Tright here’s a daredevil freshness about Nemanja Radulović’s playing that makes this generously crammed disc of Prokofiev seriously rewarding. Over 86 minutes, he tackles the 2d Violin Concerto with the Philharmonia below Santtu-Matias Rouvali, a pair of underperformed sonatas and a seize of approved works and transcriptions with pianist Laure Favre-Kahn.

The concerto receives a refined, supportive reading from Rouvali, who is chuffed to play 2nd fiddle to the indispensable individual flip. Radulović plunges in, his heroic attack and intonational high-wire act virtually upsetting the applecart within the oompah-pah finale. The same gallant dedication can pay dividends elsewhere: within the jaunty Heifetz arrangement of the Gavotte from the Classical Symphony, for instance, or within the spiky march from The Love for Three Oranges.

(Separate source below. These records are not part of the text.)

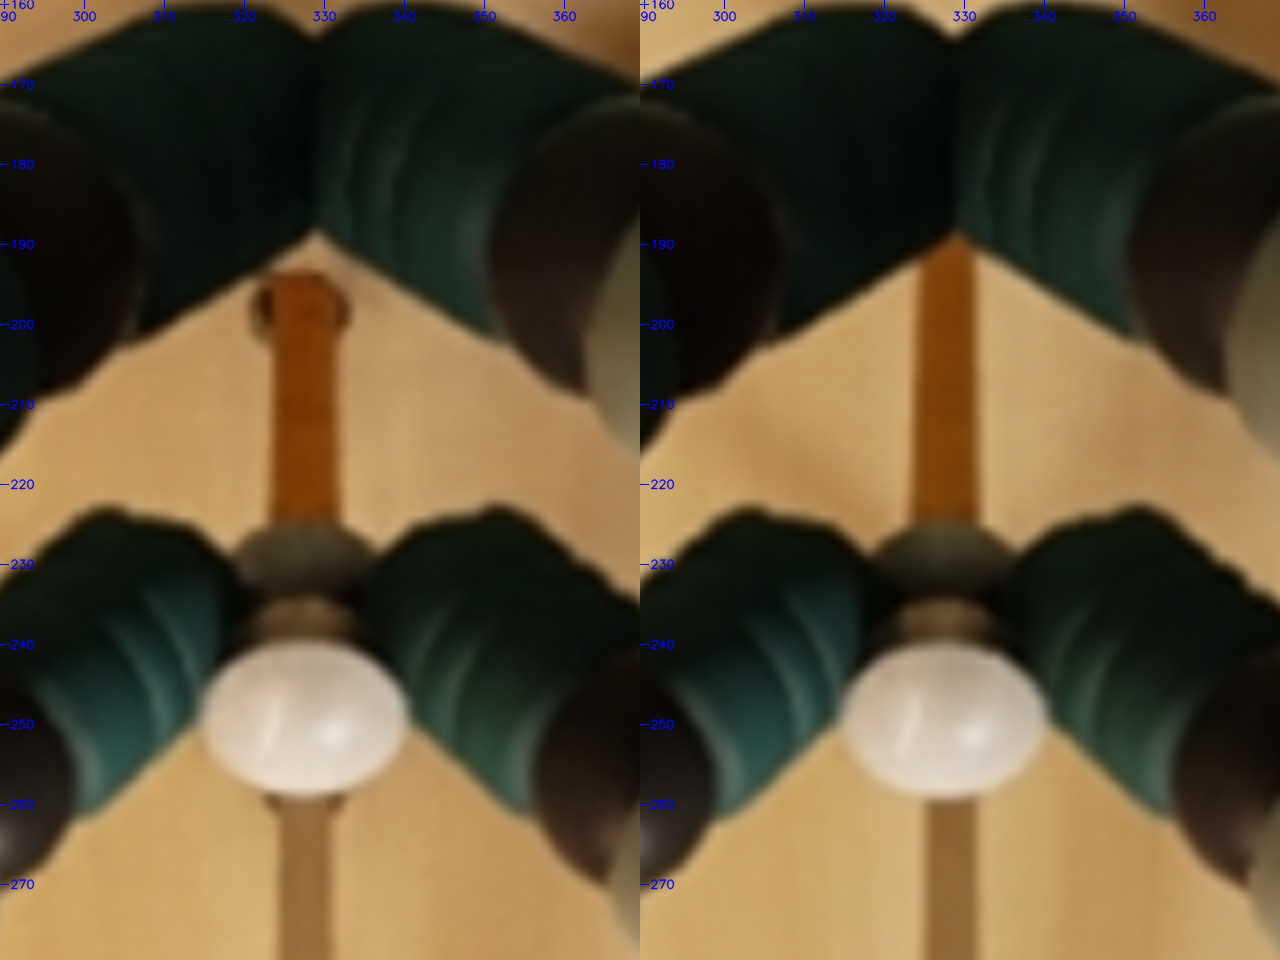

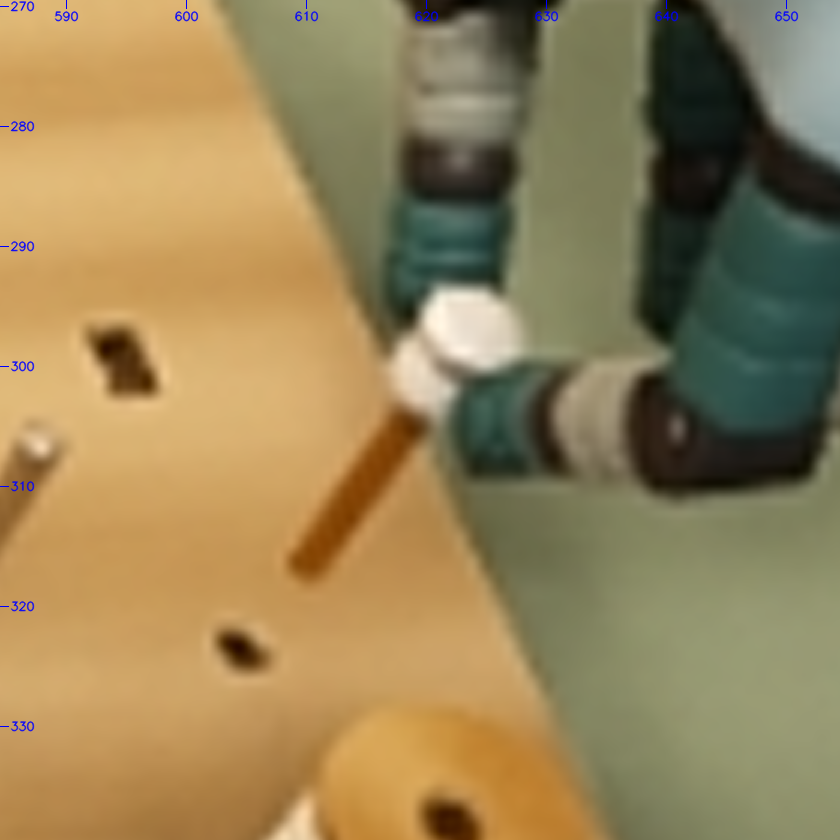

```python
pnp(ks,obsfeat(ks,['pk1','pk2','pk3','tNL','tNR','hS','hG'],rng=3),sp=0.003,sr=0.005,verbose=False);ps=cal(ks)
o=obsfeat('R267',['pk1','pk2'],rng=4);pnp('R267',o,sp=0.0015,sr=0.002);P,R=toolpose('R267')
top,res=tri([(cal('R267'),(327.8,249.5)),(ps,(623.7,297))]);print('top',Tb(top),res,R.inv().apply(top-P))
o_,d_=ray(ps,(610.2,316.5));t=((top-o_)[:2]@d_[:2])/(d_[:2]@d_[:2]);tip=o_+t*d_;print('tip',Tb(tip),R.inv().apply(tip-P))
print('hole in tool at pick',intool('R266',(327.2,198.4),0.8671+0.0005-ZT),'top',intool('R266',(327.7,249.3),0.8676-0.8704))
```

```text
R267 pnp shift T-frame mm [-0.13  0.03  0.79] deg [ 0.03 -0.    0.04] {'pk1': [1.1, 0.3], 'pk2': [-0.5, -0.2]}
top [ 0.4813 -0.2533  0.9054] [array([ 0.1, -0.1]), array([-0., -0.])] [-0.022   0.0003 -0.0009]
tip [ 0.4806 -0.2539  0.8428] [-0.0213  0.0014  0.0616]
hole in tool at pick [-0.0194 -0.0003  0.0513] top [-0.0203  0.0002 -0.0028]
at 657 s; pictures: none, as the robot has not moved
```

Reining himself in, Radulović fosters a ravishing sense of dialogue with Johan Dalene within the brushed apart Sonata for Two Violins. The Sonata for Solo Violin advantages from a identical aggregate of poetry and discretion. It’s within the ballet alternatives, on the opposite hand, that he supplies the virtuosic thrills and spills. Romeo and Juliet’s Masks has mountainous rush; there’s a lacerating memoir of the Loss of life of Tybalt, with Favre-Kahn going with him cheek by jowl; and a trio of percussionists lend irresistible spice to the Gigantic Waltz from Cinderella.